Ph.D. Candidate: Guanzhou Lin
Date: Wednesday, April 21, 2021
Time: 10 to 11:30 a.m. EST
Location: This will be a virtual defense via Zoom. Those interested in attending should contact guanzhou_lin@student.uml.edu and committee advisor Fuqiang_Liu@uml.edu at least 24 hours prior to the defense to request access to the meeting.

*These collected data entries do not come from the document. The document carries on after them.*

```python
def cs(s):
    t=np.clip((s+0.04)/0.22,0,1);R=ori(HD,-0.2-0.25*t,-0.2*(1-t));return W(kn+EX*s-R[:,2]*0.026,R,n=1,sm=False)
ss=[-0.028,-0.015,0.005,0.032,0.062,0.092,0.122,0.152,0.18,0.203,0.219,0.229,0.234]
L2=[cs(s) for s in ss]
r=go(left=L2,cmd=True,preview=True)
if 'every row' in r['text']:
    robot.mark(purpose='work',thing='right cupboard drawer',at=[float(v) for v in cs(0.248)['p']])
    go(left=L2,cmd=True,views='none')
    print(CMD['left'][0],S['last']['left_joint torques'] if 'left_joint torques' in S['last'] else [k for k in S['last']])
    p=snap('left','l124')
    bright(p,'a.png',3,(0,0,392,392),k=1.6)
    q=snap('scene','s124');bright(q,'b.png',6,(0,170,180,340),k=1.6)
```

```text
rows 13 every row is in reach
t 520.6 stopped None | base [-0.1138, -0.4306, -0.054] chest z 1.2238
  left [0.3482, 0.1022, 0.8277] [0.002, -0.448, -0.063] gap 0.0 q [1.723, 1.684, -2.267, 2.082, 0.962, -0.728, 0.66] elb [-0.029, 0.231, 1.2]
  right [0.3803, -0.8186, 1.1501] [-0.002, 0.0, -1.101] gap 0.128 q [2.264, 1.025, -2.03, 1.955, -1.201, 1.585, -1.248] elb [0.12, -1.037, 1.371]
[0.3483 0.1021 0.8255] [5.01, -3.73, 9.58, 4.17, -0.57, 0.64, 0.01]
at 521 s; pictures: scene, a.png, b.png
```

Committee Chair (Advisor): Fuqiang Liu, Associate Professor , Mechanical Engineering, UMass Lowell
Committee Members:
- Agar Ertan, Assistant Professor, Mechanical Engineering, UMass Lowell
- Xinfang Jin, Assistant Professor, Mechanical Engineering, UMass Lowell
- Kwok-Fan Chow, Associate Professor, Chemistry, UMass Lowell
Brief Abstract:
To efficiently utilize solar energy, it is crucial that this abundant renewable energy source could be converted into storable energy carriers, such as solar fuels or other energy-rich products. These energy carriers can be produced via either an indirect route in which electricity is involved as an intermediate step, or a direct route that utilizes highly active photogenerated charge carriers without any intermediate energy conversion step. Direct routes have developed rapidly over the past decade, but previous studies were almost exclusively limited to discovery of new materials and artificial photosynthetic systems, and reversible redox systems for direct solar energy storage. So far, the underlying advantages of the direct routes remain unaddressed.
The objective of this study is to investigate the fundamental difference between direct and indirect routes in solar energy conversion using a new photoelectrochemical energy storage cell (PESC) as a model device. This PESC utilized CH3NH3PbI3 (MAPbI3) perovskite in combination with the Benzoquinone (BQ)-Ferrocene (Fc) redox system. It has been verified that the MAPbI3 when integrated with BQ-Fc redox couples the created liquid junction is capable of directly modulating the charge transfer at perovskite/electrolyte interface. Besides, the fundamental properties of the perovskite were explored in the PESC system by photoelectrochemical characterization. Fabrication of dense perovskite films that is compatible with the non-aqueous redox species has been discussed. Furthermore, to investigate the key processes that determine the photo charging kinetics, two models of a PESC and a redox flow battery (RFB) were developed based on cell configurations and identical electrochemical/transport characteristics. It was founded that a steep electric field in the photoelectrode could effectively force the reaction products to drift away from the reaction zone, thus creating a constant reaction driving force to improve the solar energy conversion efficiency at low-current operating conditions. Future work is planned to further expand this study.
All interested students and faculty members are invited to attend the online defense via remote access.